You booked such an impressive roster of visual artists for a first-year festival. How did you go about securing this caliber of creatives? Did you already have a network in place?

Roya: The fear of rejection doesn’t bother us. We thought, let’s shoot for the stars and see what happens. Mafalda, Elizabeth, and I all have backgrounds in the arts so we leaned on our existing network. In some cases we already had a relationship, and in others we sent out-of-the-blue emails directly to the artist and asked if what we were doing was of interest.

I don’t think anyone knew what to expect from Arkansas. Why did you decide to throw the festival there?

Elizabeth: When Charles and I first connected with Olivia [Walton] about Format, we had been looking for a location that had a strong connection to arts and culture. Olivia was very interested in the arts, and Bentonville is also the home of Crystal Bridges Museum of American Art, so we always had [the city] in the back of our minds. We were looking for a festival site and a partner who was not just financially invested, but also emotionally dedicated. When we visited Olivia and the team in Bentonville, we fell in love with Sugar Creek—our site, which sits in a beautiful valley along a creek only five minutes from the center of town.

In New York and London, we have access to exceptional programming that exists in unconventional spaces, but there are so many other parts of the world where this needs to be. We need to democratize art and make it fun and enticing, and also make the artists feel like they can do something different when they may not have the opportunity to do so elsewhere. Curating Format, there were a lot of musicians that felt really lucky to be collaborating with artists in this way, and to be able to bring us ideas that other people have not been interested in backing because they’re too risky, with no financial upside.

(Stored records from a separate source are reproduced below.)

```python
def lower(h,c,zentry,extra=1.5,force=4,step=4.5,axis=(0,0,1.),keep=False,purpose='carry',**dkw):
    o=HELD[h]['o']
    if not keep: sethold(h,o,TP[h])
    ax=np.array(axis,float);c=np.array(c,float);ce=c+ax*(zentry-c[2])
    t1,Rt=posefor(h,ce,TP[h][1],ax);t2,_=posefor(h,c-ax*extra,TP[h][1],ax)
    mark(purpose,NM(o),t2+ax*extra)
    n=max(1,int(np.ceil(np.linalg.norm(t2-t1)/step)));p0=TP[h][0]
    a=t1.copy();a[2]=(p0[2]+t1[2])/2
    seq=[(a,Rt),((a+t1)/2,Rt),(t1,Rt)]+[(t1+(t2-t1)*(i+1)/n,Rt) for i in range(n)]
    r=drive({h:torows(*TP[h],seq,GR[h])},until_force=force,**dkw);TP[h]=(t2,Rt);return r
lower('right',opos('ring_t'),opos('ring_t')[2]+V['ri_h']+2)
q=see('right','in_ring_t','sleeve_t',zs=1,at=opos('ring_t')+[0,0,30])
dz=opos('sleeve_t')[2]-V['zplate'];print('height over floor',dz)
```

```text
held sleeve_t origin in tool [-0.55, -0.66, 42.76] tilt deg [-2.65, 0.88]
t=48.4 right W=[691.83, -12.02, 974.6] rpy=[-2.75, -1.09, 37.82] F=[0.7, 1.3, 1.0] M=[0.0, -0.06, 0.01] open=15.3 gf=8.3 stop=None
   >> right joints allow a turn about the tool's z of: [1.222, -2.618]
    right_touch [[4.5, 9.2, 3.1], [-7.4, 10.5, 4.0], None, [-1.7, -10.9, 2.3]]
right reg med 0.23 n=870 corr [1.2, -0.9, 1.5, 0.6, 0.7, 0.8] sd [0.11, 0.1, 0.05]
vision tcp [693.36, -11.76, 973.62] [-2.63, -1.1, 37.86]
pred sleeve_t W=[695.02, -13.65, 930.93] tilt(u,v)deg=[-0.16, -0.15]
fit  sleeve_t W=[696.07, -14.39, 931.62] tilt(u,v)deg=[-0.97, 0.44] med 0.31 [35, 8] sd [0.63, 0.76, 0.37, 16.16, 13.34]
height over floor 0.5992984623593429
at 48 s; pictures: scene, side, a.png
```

There were some unimaginably intricate installations and stages at the festival. Was there anything in particular that you conceived for the festival that, in the beginning, you could not have imagined how it would come together?

Mafalda: Yes. We built The Cube stage from scratch, and seeing that come to life was definitely one of the most thrilling experiences. It began when Roya and I doodled up what we wanted it to look like and how we wanted it to be a different kind of venue—a striking, enclosed structure from the outside and an augmented 4-D sound experience from the inside. How the exterior artist-wrapped installation would look, feel, and transpire from day to night, were all brought to question. How would the light pass through the material? What would the atmosphere be like when it was multitiered?

Roya: The Nick Cave Soundsuit collaboration was without a doubt one such project. We had spent months speaking to our headliners, pitching the collaboration, finding the right song, timing the entrances, engaging the musicians, and keeping in line with safety regulations. We didn’t have any rehearsals so it was all or nothing. Seeing Nick Cave behind the scenes poking his head out to see the lead singer from Flaming Lips, impromptu serenading one of the soundsuit creatures in front of thousands of people, was unplanned magic.